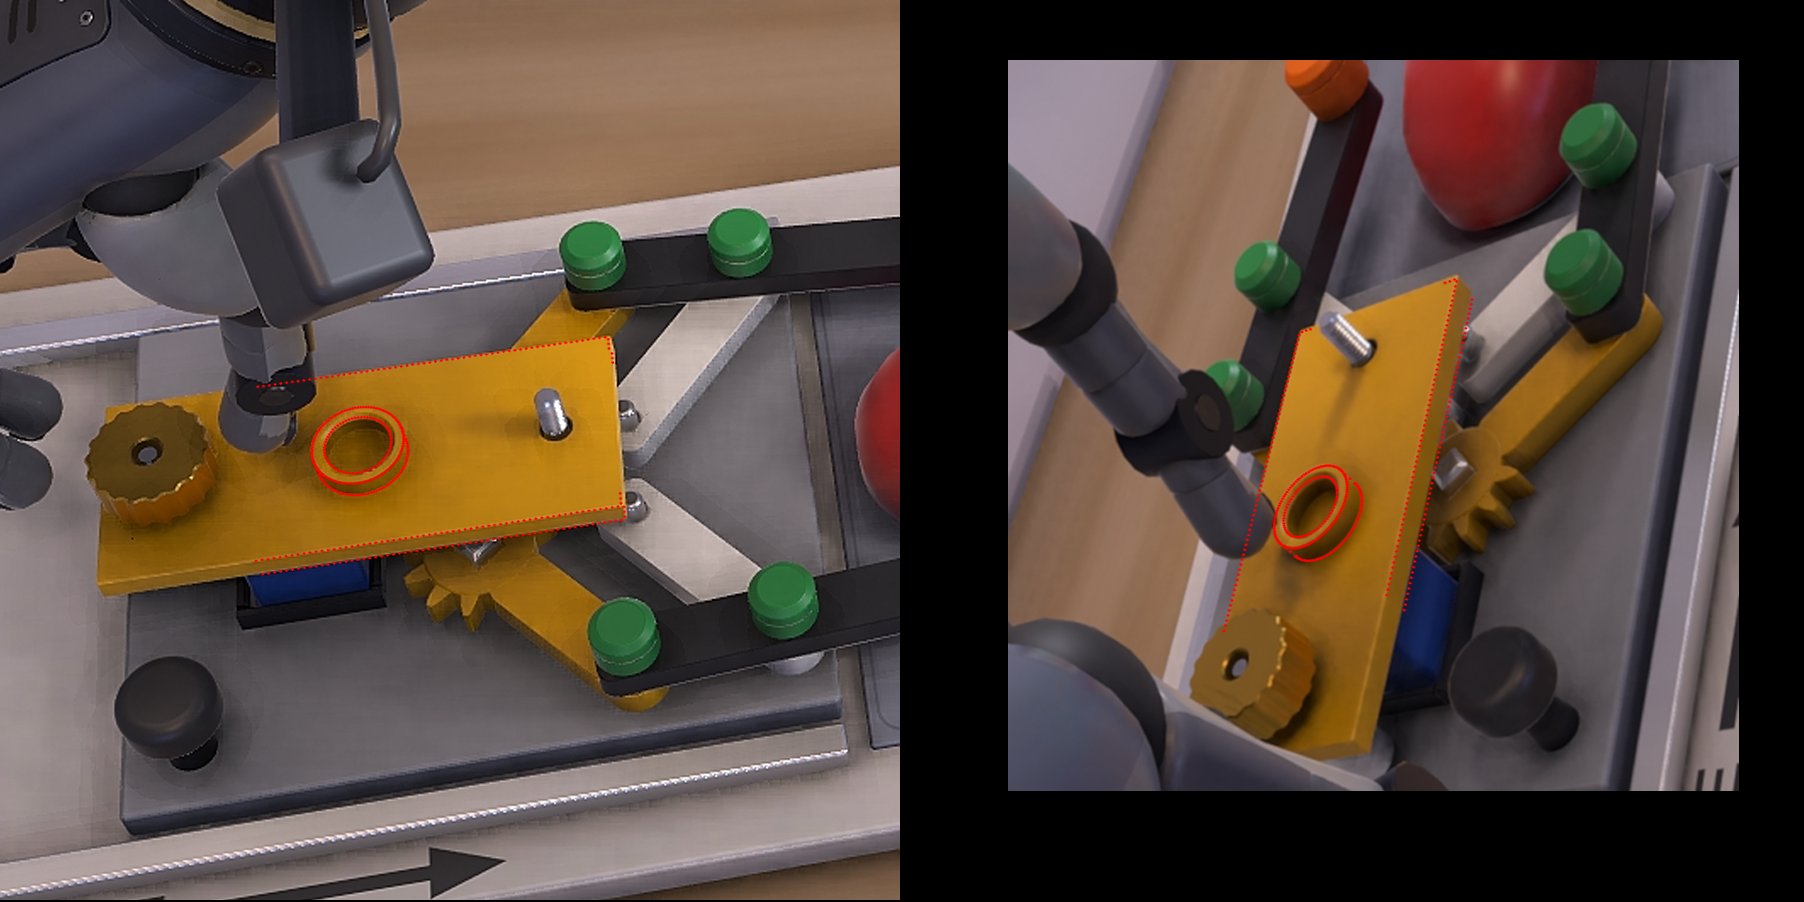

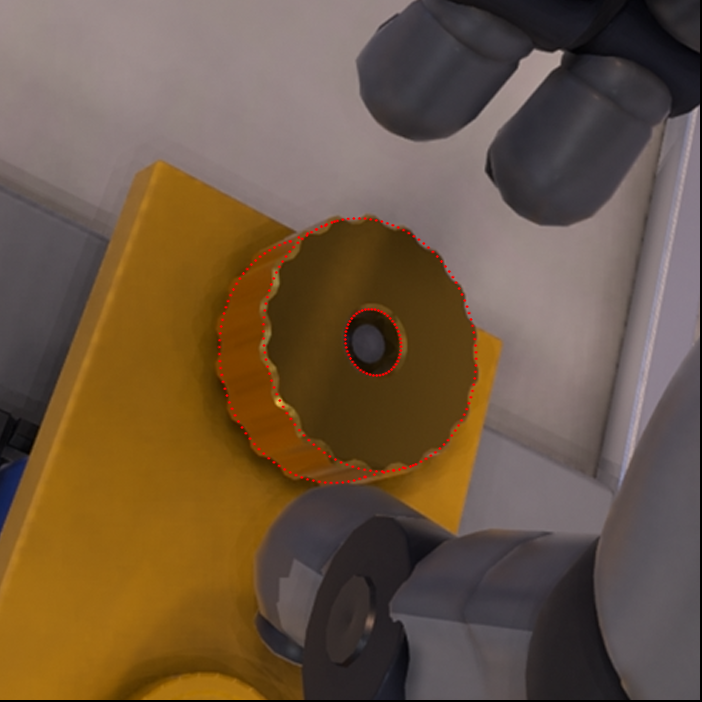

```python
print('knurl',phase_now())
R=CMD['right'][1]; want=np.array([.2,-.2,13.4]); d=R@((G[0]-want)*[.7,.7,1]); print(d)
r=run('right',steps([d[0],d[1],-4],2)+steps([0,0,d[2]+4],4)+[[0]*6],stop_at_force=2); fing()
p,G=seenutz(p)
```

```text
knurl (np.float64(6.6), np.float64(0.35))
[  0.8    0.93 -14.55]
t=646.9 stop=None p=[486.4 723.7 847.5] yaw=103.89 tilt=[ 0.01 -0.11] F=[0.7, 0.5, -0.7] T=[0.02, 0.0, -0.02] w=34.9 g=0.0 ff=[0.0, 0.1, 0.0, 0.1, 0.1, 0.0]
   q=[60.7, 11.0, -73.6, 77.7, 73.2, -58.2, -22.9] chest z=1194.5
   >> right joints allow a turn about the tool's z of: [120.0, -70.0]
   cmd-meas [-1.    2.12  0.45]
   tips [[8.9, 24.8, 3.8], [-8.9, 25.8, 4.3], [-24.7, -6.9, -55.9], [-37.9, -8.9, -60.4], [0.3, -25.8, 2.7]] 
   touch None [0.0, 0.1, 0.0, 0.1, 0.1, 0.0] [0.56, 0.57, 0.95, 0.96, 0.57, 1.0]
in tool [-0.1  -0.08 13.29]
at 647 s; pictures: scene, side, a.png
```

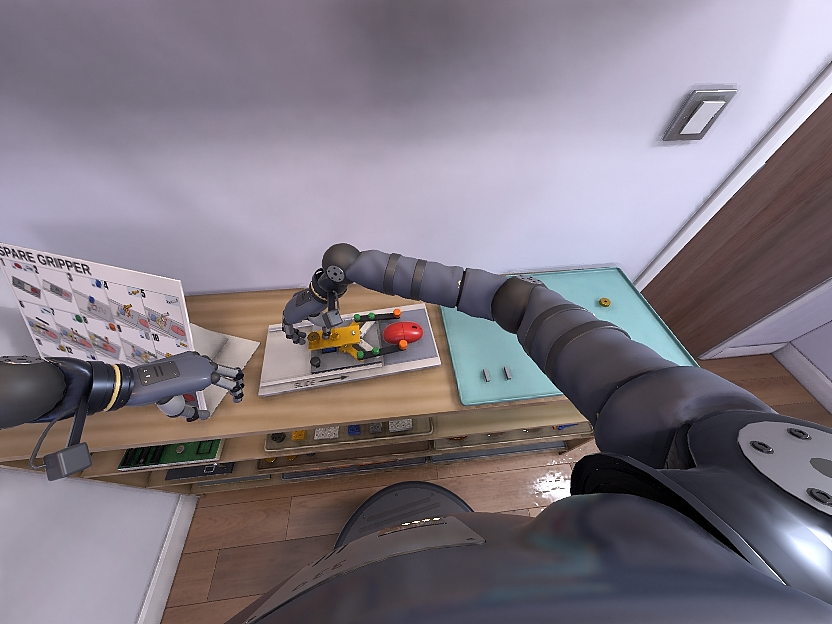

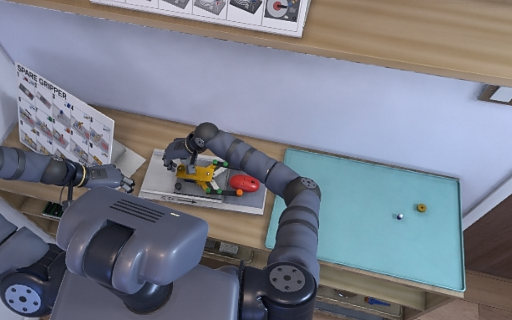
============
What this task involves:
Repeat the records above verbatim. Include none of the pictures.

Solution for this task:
```python
print('knurl',phase_now())
R=CMD['right'][1]; want=np.array([.2,-.2,13.4]); d=R@((G[0]-want)*[.7,.7,1]); print(d)
r=run('right',steps([d[0],d[1],-4],2)+steps([0,0,d[2]+4],4)+[[0]*6],stop_at_force=2); fing()
p,G=seenutz(p)
```

```text
knurl (np.float64(6.6), np.float64(0.35))
[  0.8    0.93 -14.55]
t=646.9 stop=None p=[486.4 723.7 847.5] yaw=103.89 tilt=[ 0.01 -0.11] F=[0.7, 0.5, -0.7] T=[0.02, 0.0, -0.02] w=34.9 g=0.0 ff=[0.0, 0.1, 0.0, 0.1, 0.1, 0.0]
   q=[60.7, 11.0, -73.6, 77.7, 73.2, -58.2, -22.9] chest z=1194.5
   >> right joints allow a turn about the tool's z of: [120.0, -70.0]
   cmd-meas [-1.    2.12  0.45]
   tips [[8.9, 24.8, 3.8], [-8.9, 25.8, 4.3], [-24.7, -6.9, -55.9], [-37.9, -8.9, -60.4], [0.3, -25.8, 2.7]] 
   touch None [0.0, 0.1, 0.0, 0.1, 0.1, 0.0] [0.56, 0.57, 0.95, 0.96, 0.57, 1.0]
in tool [-0.1  -0.08 13.29]
at 647 s; pictures: scene, side, a.png
```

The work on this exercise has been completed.